Quantificar a relação zooplâncton:fitoplâncton pode oferecer informações sobre a sensibilidade do zooplâncton (consumidor) às mudanças no fitoplâncton (produtor) frente às condições ambientais. Uma métrica utilizada para avaliar essa interação é a razão entre a biomassa dessas comunidades. Este estudo avaliou a interação zooplâncton:fitoplâncton ao longo de 13 anos em um reservatório durante eventos hidrológicos extremos (forte chuva e seca extrema).

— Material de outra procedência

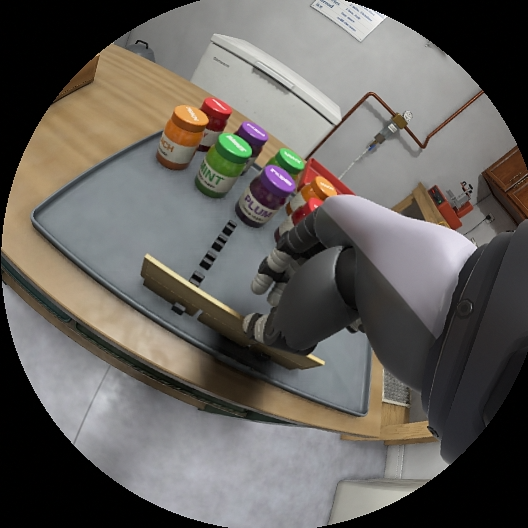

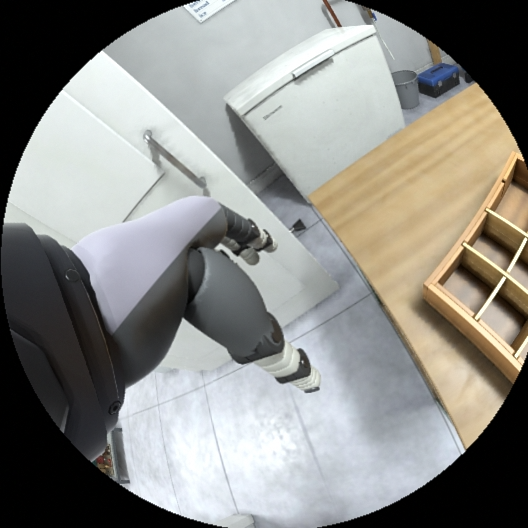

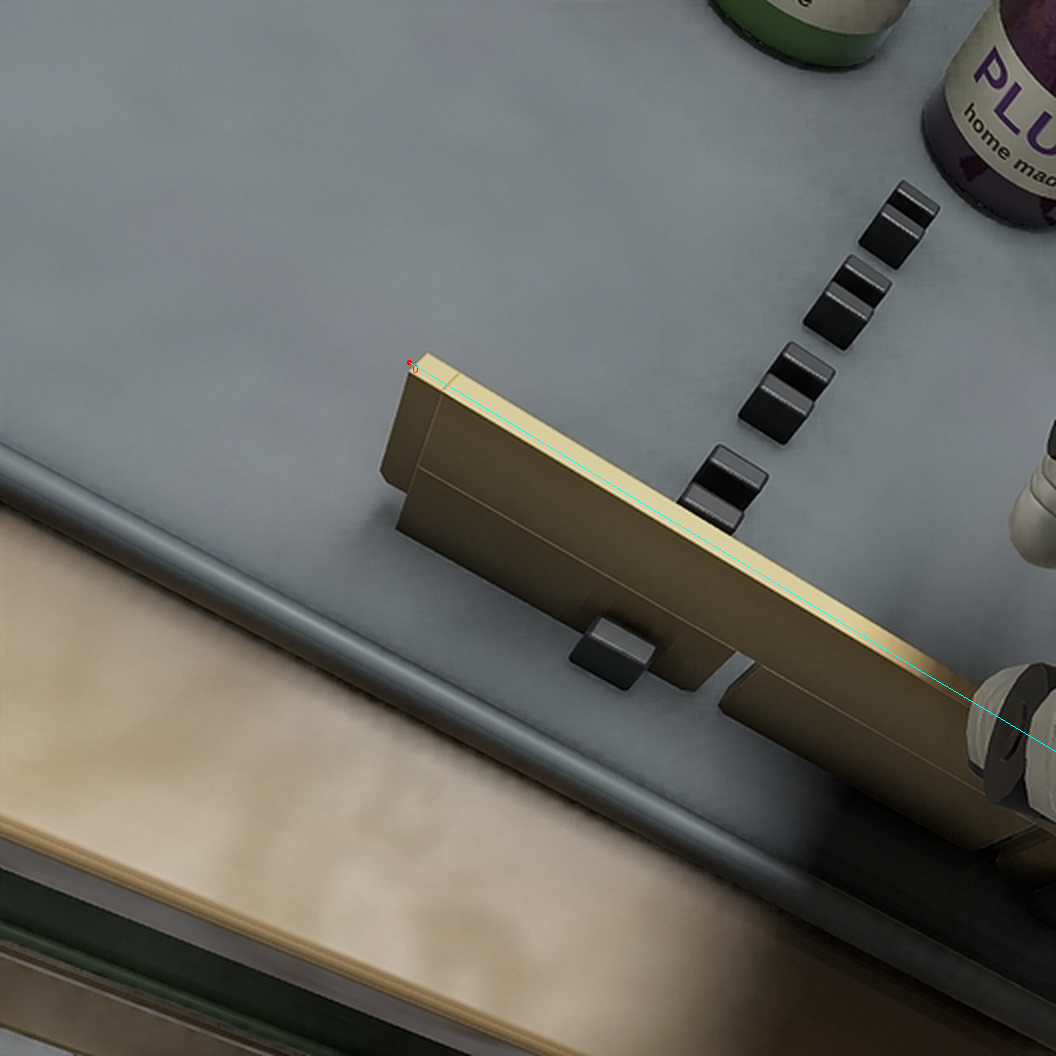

O fitoplâncton e o zooplâncton foram coletados trimestralmente entre os anos de 2010 e 2022 no reservatório de Gargalheiras (RN) localizado na região semiárida. Agrupamos o zooplâncton de acordo com a forma de alimentação e o tamanho corporal e o tempo em três períodos distintos: cheia (2011-2012; 2022), seca (2015-2018) e transição (2013; 2014; 2019). A PCA destacou um gradiente ambiental: o período de cheia foi associado a maiores valores de volume de água e oxigênio dissolvido, enquanto o período de seca apresentou concentrações elevadas de fósforo total e menor transparência de secchi. A razão zoo:fito não mudou ao longo do tempo (p > 0,05) nem entre os períodos hidrológicos, mas um aumento momentâneo ocorreu durante a seca extrema coincidindo com a dominância de copépodes raptoriais e do nano-fitoplâncton potencialmente mixotrófico. A estrutura da comunidade zooplanctônica baseada nos grupos funcionais variou conforme o período (PERMANOVA: Pseudo-F= 2,22; r²=0,10, p=0.005): copépodes filtradores estiveram mais associados ao período de cheia (r² = 0,20; p = 0,013), e grandes copépodes raptoriais ao período de seca extrema (r² = 0,30; p = 0,009). A biomassa de fitoplâncton também foi diferente: euglenofíceas (r² = 0,24; p = 0,001) e criptofíceas (r² = 0,23; p = 0,005) predominaram na seca extrema, enquanto cianobactérias dominaram nos períodos de cheia e transição (r² = 0,18; p = 0,007). Percebe-se que os eventos hidrológicos extremos, principalmente a seca, afetaram a estrutura funcional das comunidades planctônicas, mas não atingiram a proporção entre consumidores e produtores ao longo do tempo.